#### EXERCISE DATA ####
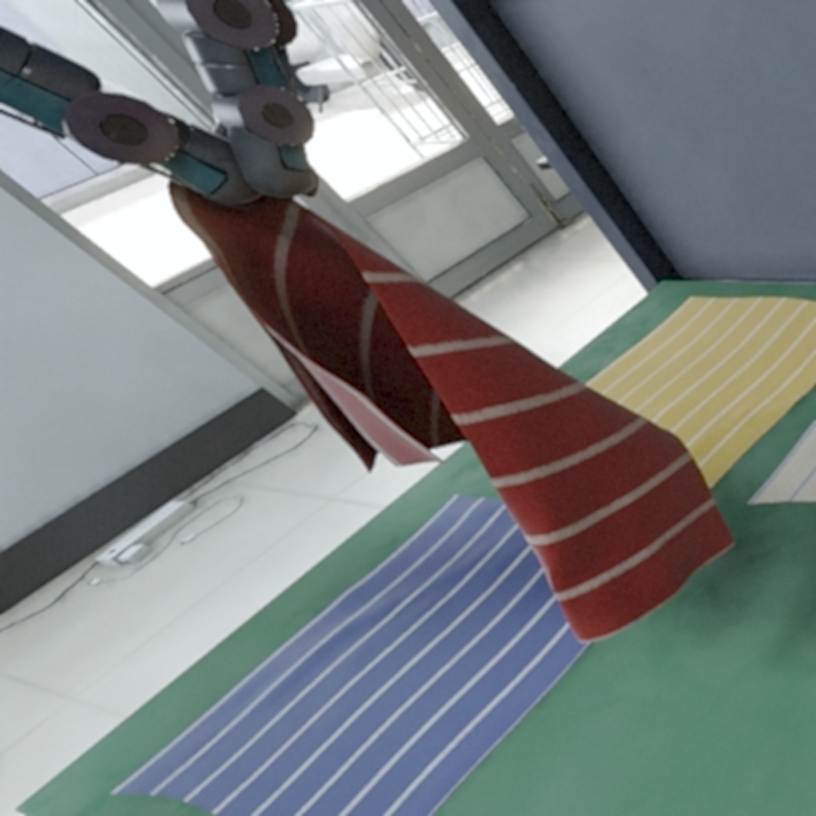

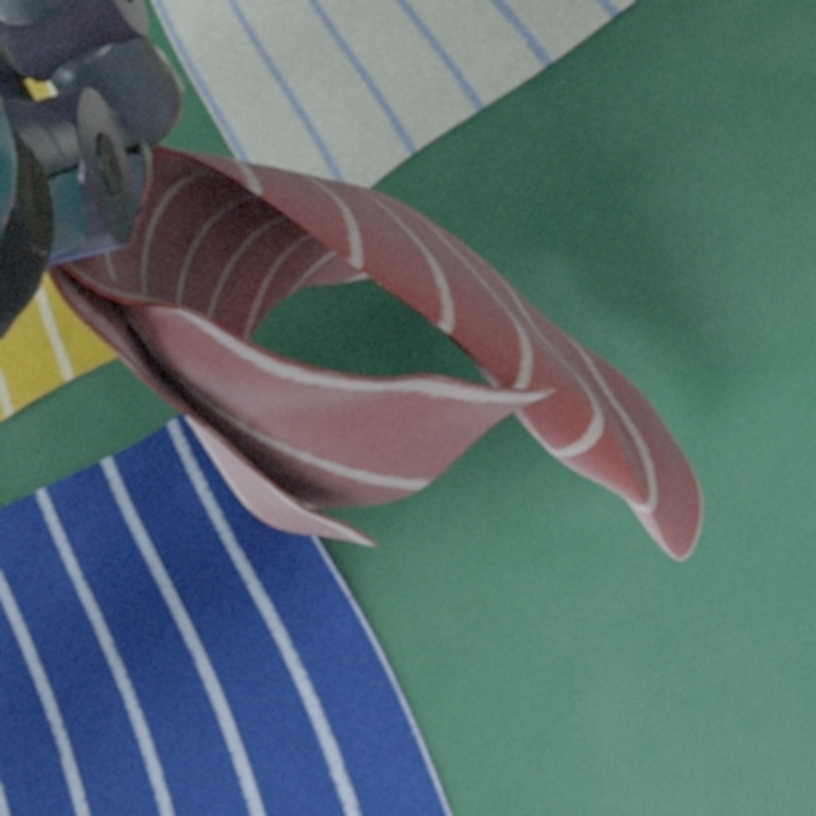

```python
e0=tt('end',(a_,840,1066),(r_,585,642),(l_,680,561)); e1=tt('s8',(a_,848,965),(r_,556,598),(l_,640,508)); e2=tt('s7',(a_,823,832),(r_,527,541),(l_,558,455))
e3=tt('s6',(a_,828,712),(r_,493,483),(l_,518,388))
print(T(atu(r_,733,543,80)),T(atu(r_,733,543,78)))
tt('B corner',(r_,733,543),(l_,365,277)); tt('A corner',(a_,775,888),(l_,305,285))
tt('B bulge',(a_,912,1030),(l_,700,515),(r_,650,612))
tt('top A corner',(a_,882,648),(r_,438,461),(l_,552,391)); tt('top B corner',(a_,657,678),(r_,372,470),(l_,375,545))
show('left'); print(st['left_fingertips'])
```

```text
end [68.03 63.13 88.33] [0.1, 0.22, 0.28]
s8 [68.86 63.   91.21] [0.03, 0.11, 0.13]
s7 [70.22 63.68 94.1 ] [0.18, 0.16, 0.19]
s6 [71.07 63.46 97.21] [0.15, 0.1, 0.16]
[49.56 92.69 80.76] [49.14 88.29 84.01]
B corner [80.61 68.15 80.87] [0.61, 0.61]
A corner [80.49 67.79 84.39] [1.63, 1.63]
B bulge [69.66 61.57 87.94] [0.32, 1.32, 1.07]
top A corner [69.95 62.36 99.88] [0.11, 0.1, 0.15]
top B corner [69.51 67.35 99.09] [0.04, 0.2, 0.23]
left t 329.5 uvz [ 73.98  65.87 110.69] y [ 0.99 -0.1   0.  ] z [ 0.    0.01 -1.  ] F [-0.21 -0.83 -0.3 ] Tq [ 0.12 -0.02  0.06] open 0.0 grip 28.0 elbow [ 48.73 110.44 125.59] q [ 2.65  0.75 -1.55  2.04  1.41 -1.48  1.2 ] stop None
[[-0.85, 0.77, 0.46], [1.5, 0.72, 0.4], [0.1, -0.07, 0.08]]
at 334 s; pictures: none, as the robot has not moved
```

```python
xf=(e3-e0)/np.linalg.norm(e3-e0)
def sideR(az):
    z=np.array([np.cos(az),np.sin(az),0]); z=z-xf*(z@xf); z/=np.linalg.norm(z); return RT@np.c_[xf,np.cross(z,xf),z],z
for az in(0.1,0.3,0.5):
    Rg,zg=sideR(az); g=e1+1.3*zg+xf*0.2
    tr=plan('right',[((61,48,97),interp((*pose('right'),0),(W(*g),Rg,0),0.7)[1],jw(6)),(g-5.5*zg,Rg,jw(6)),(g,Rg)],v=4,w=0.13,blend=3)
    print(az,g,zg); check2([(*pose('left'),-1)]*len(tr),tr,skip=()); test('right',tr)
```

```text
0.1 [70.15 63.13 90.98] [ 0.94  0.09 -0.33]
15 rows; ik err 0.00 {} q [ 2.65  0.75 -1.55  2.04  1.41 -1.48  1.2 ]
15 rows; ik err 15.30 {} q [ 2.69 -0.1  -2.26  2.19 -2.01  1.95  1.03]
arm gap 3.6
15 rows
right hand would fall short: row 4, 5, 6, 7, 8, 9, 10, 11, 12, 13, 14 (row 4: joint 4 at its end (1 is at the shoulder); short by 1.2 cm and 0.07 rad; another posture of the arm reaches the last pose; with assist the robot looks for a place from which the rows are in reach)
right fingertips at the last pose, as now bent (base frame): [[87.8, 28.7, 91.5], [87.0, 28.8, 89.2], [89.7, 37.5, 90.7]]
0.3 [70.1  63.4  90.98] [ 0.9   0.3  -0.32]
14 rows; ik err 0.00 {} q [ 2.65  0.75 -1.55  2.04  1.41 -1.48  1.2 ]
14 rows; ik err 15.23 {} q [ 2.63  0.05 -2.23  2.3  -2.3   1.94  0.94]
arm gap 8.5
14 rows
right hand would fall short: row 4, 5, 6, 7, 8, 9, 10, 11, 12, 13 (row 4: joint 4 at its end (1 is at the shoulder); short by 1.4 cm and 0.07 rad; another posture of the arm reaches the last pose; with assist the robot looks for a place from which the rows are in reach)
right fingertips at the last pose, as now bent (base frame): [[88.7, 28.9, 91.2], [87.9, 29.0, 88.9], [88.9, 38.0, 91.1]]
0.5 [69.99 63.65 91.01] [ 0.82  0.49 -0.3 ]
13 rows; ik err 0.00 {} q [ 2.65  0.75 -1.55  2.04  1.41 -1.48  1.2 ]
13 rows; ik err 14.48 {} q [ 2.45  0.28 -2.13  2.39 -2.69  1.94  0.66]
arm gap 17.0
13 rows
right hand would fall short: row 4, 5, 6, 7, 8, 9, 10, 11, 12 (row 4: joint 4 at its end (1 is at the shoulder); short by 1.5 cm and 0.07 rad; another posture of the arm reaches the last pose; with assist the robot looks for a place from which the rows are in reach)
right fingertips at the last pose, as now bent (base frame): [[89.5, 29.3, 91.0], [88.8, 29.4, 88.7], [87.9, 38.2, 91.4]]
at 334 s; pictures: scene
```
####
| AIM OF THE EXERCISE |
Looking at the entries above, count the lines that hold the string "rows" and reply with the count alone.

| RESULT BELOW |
12